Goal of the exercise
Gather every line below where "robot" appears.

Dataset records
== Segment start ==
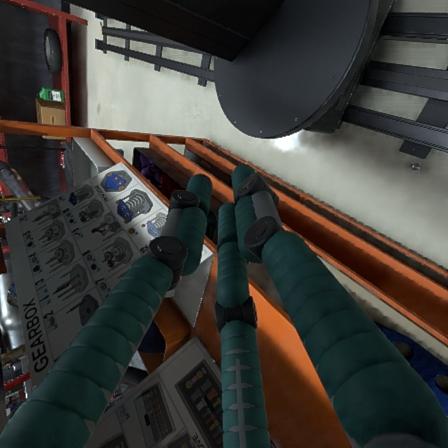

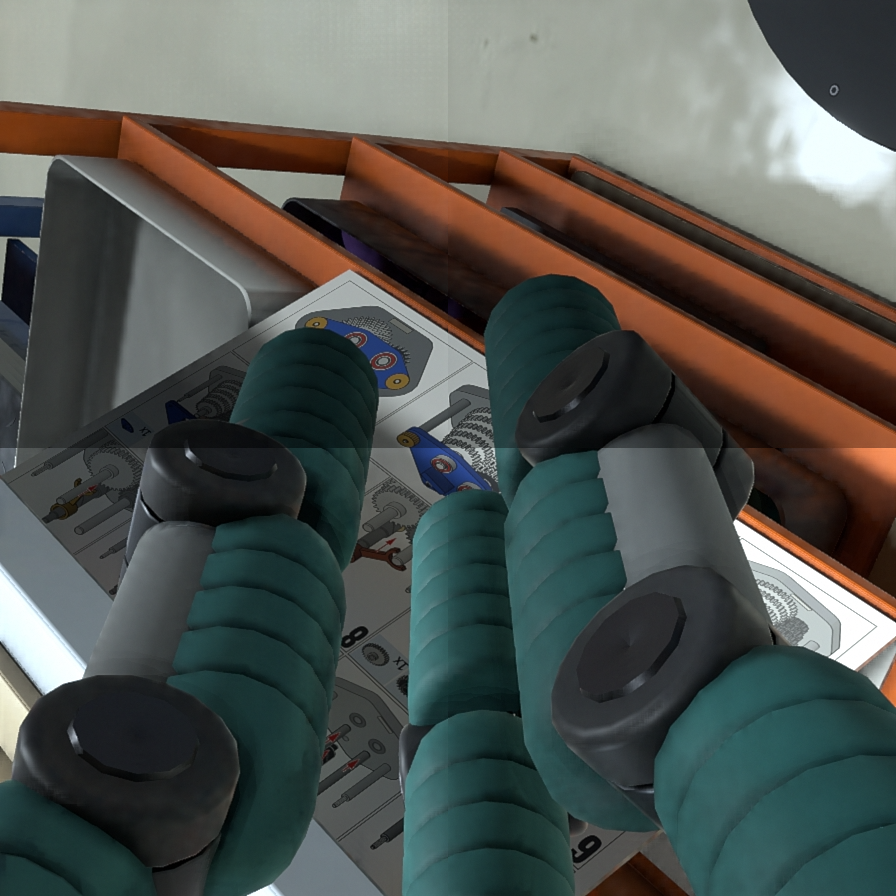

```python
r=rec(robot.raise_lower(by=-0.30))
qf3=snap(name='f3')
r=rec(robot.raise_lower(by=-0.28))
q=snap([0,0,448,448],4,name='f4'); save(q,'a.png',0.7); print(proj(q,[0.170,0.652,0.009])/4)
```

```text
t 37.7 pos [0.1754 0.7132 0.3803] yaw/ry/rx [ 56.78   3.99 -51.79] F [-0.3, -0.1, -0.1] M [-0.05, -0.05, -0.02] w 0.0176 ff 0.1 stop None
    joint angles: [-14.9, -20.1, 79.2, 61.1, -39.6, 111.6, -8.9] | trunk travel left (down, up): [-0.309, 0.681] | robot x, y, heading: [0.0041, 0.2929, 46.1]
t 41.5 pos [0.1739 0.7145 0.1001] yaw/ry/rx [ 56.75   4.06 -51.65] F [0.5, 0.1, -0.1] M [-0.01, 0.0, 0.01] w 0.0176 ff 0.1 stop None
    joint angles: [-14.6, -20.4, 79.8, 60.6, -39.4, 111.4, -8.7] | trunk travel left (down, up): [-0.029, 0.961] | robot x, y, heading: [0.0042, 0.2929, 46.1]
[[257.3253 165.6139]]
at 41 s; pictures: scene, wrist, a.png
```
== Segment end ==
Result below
r=rec(robot.raise_lower(by=-0.30))
r=rec(robot.raise_lower(by=-0.28))
    joint angles: [-14.9, -20.1, 79.2, 61.1, -39.6, 111.6, -8.9] | trunk travel left (down, up): [-0.309, 0.681] | robot x, y, heading: [0.0041, 0.2929, 46.1]
    joint angles: [-14.6, -20.4, 79.8, 60.6, -39.4, 111.4, -8.7] | trunk travel left (down, up): [-0.029, 0.961] | robot x, y, heading: [0.0042, 0.2929, 46.1]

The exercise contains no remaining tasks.